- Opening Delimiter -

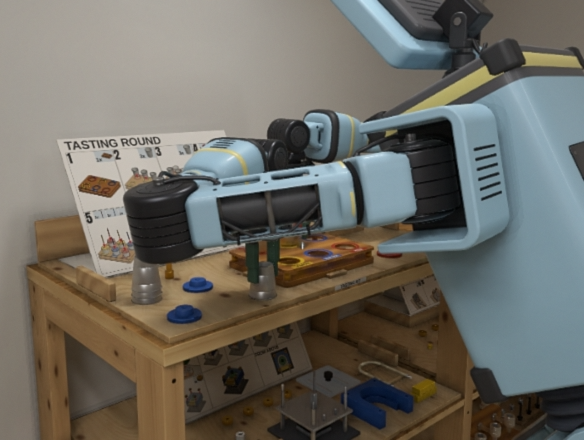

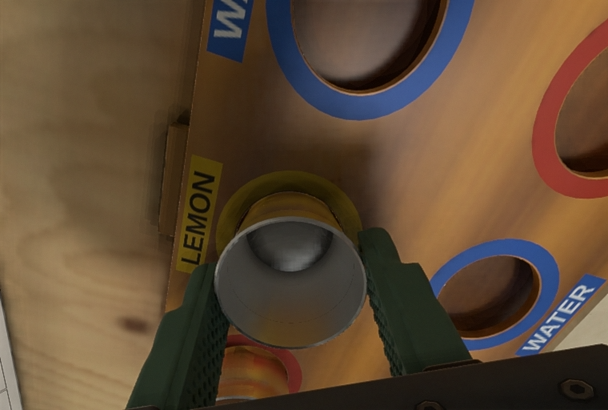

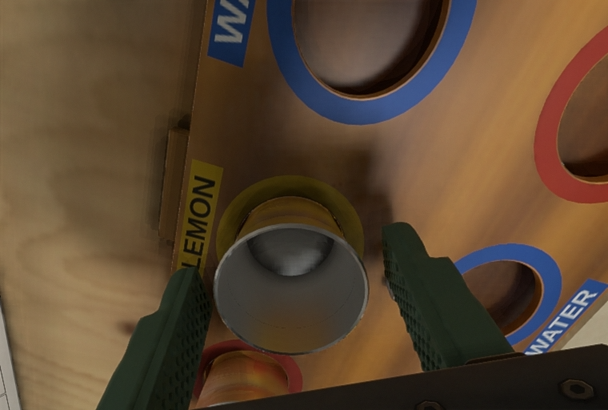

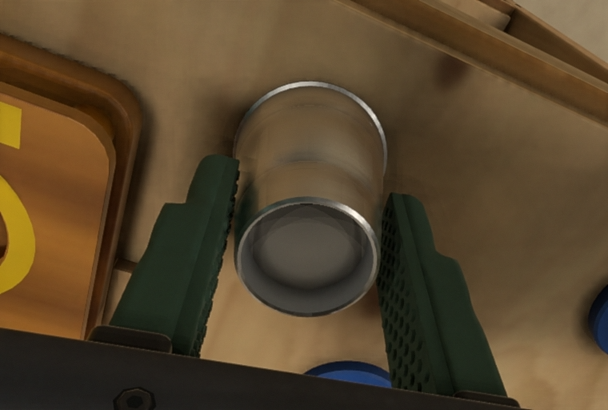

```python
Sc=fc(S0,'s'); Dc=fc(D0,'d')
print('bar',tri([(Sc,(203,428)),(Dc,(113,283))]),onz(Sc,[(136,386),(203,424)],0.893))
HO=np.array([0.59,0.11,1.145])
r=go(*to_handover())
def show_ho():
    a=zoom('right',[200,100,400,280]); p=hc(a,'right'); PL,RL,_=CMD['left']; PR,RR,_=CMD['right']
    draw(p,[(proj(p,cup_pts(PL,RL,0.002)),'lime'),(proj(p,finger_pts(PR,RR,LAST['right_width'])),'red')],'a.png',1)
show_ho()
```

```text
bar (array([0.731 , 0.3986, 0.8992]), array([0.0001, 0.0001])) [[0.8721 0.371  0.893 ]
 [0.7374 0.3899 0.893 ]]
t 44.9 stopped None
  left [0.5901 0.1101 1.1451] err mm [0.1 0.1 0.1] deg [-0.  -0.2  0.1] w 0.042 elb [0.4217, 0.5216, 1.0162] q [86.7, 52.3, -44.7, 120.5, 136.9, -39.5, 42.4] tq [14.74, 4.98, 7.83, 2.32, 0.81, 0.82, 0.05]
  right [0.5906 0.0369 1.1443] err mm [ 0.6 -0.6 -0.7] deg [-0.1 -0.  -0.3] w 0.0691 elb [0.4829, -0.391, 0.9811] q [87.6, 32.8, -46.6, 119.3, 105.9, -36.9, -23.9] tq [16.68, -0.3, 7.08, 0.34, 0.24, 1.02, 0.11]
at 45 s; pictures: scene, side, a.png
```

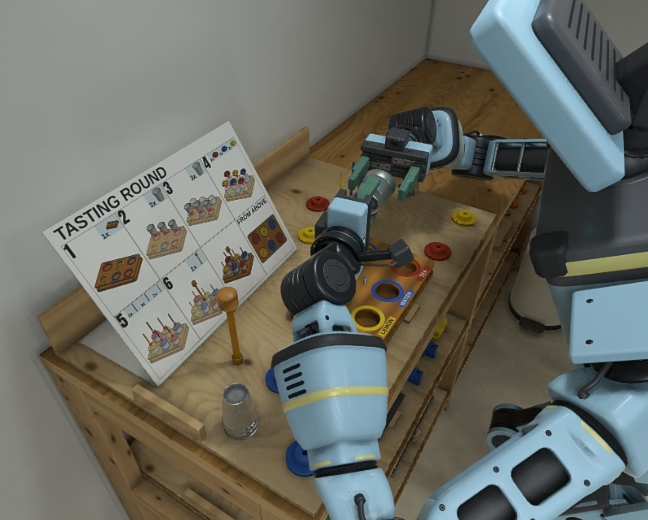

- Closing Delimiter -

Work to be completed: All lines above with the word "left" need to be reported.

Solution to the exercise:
    a=zoom('right',[200,100,400,280]); p=hc(a,'right'); PL,RL,_=CMD['left']; PR,RR,_=CMD['right']
  left [0.5901 0.1101 1.1451] err mm [0.1 0.1 0.1] deg [-0.  -0.2  0.1] w 0.042 elb [0.4217, 0.5216, 1.0162] q [86.7, 52.3, -44.7, 120.5, 136.9, -39.5, 42.4] tq [14.74, 4.98, 7.83, 2.32, 0.81, 0.82, 0.05]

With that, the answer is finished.